Become Entrepreneurs: Entrepreneurs and SMEs build economies, not large monolithic organisations. More and more first jobbers will choose to become entrepreneurs. The New York Times writes about how at Stanford University, fewer grads are considering tech and finance careers, and more of them are plunging into starting companies — “on the theory that if humans are about to lose their labor advantages to powerful AI systems, they had better hurry and do something big”.

Build Portfolio Careers: There is no rule that people must do only one job at a time. As AI rolls in, multiple skills will become much more important. Be a software engineer and a chef; qualify as a designer and run a pet foster home; build websites as well as toys for children. Think of your career not as a linear progression in a single industry, but a portfolio you are juggling.

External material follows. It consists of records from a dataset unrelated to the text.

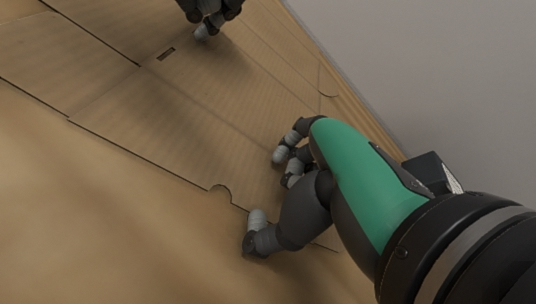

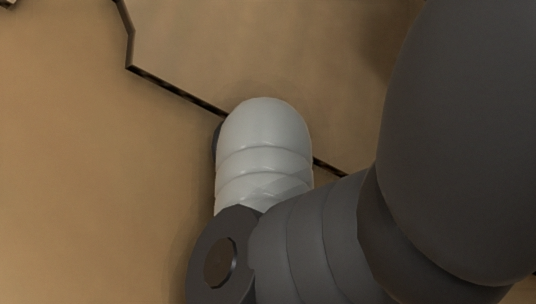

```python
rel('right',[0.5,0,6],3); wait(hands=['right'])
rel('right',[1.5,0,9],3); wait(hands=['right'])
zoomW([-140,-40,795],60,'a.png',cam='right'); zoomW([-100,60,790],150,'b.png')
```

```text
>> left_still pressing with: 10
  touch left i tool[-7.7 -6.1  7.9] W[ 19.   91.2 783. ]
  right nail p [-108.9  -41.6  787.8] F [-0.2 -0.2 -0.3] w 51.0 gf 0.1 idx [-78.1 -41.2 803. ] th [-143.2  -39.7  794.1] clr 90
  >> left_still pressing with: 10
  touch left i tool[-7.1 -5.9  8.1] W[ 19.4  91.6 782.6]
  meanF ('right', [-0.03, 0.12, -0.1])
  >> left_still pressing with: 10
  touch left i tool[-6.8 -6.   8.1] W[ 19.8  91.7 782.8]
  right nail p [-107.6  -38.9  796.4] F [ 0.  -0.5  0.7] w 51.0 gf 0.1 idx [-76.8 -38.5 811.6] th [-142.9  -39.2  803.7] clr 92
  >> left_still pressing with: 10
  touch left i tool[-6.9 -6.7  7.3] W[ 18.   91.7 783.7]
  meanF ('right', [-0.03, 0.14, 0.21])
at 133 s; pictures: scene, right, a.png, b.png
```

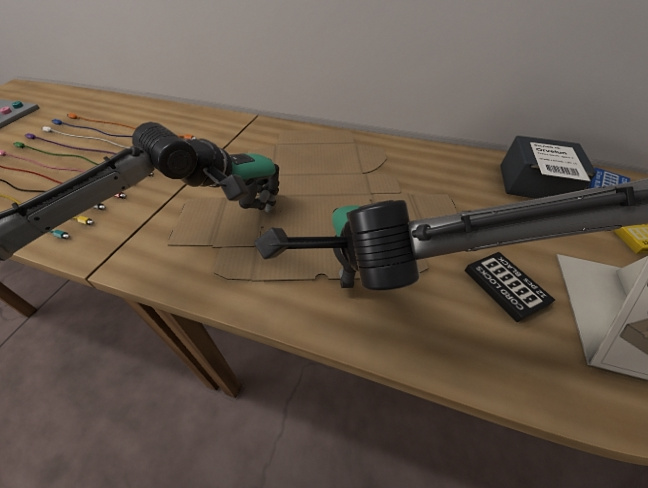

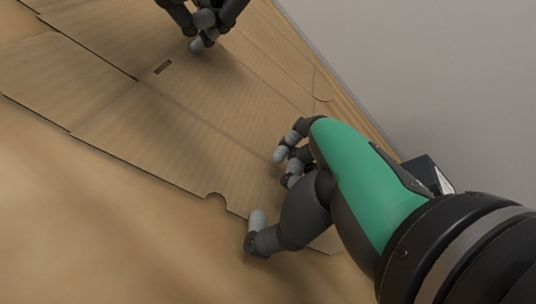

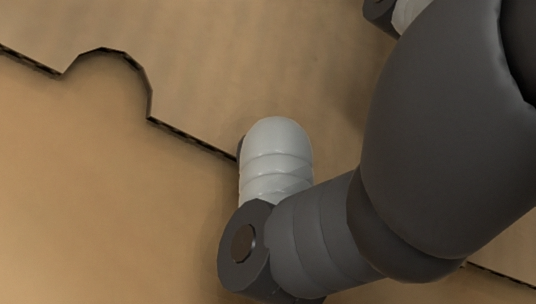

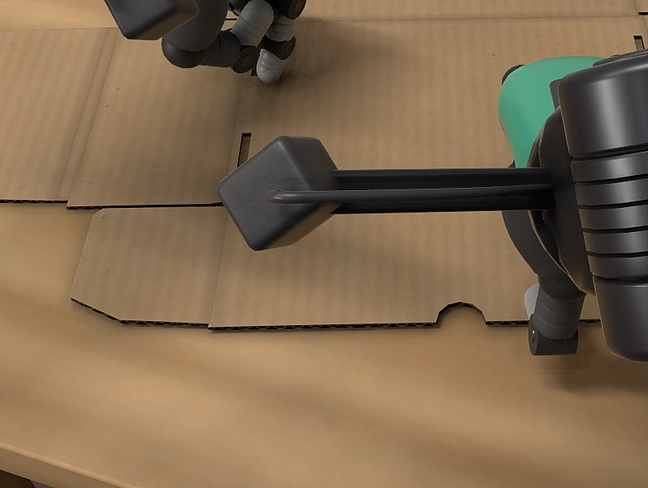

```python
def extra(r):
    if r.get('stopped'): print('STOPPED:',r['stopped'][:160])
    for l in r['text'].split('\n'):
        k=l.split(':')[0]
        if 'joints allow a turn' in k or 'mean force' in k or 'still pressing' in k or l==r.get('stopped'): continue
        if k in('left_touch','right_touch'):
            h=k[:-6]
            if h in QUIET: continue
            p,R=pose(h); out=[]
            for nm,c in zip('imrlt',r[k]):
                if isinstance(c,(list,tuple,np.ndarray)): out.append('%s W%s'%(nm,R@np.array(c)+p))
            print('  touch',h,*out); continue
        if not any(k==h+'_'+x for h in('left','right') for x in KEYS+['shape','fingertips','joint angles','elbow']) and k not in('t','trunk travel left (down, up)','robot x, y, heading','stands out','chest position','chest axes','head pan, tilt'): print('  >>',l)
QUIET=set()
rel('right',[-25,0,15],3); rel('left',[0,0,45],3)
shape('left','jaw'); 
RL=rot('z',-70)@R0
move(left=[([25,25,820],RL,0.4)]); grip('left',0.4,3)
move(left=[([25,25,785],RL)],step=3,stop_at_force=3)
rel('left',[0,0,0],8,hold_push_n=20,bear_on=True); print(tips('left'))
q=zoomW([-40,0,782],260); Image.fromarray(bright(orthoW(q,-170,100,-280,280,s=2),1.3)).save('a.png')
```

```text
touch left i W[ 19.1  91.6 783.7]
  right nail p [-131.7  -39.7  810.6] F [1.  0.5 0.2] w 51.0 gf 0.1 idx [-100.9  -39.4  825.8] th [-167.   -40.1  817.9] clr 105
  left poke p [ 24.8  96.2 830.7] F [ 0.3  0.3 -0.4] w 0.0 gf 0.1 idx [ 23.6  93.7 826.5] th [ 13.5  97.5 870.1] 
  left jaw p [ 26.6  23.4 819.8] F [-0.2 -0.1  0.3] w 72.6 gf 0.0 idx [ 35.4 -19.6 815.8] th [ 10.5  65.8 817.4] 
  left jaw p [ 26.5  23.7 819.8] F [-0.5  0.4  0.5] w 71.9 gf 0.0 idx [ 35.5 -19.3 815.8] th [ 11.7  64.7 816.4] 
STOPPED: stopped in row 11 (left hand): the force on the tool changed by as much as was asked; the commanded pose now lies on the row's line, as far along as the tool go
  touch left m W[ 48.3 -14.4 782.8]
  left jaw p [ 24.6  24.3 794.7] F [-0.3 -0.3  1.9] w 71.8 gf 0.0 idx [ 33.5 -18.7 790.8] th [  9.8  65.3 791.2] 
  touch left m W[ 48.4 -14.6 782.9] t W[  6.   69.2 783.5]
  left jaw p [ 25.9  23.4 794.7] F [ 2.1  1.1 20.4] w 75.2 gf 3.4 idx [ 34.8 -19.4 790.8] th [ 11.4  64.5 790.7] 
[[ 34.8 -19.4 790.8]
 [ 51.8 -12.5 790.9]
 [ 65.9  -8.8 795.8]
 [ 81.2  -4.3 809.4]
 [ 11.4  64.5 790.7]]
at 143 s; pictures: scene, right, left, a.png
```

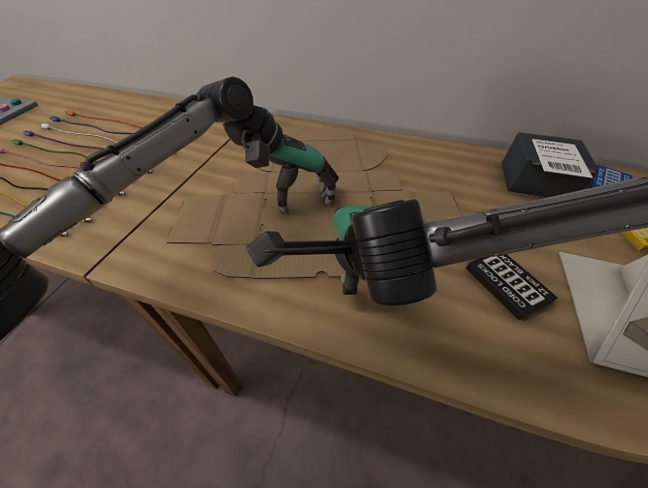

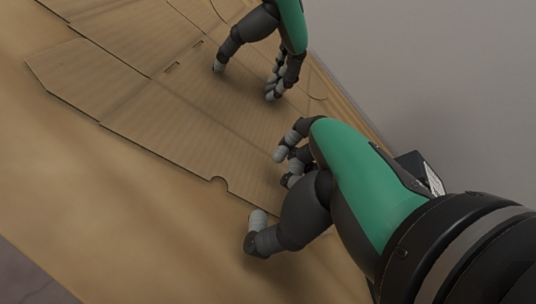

Become an Apprentice: Much before this era, young people entered jobs as apprentices. They would pay a master blacksmith or surgeon to teach them their craft, before setting up a practice of their own. The modern corporate organisation reversed that trend; young people were paid to learn during their initial years. As AI replaces basic skills and reinvents work, there could be a reversal. There could be a future where humans would invest to do our first job, before we claim the right to earn.

Bindra is an author and entrepreneur. Views are personal
(Disclaimer: The opinions expressed in this column are that of the writer. The facts and opinions expressed here do not reflect the views of www.economictimes.com.)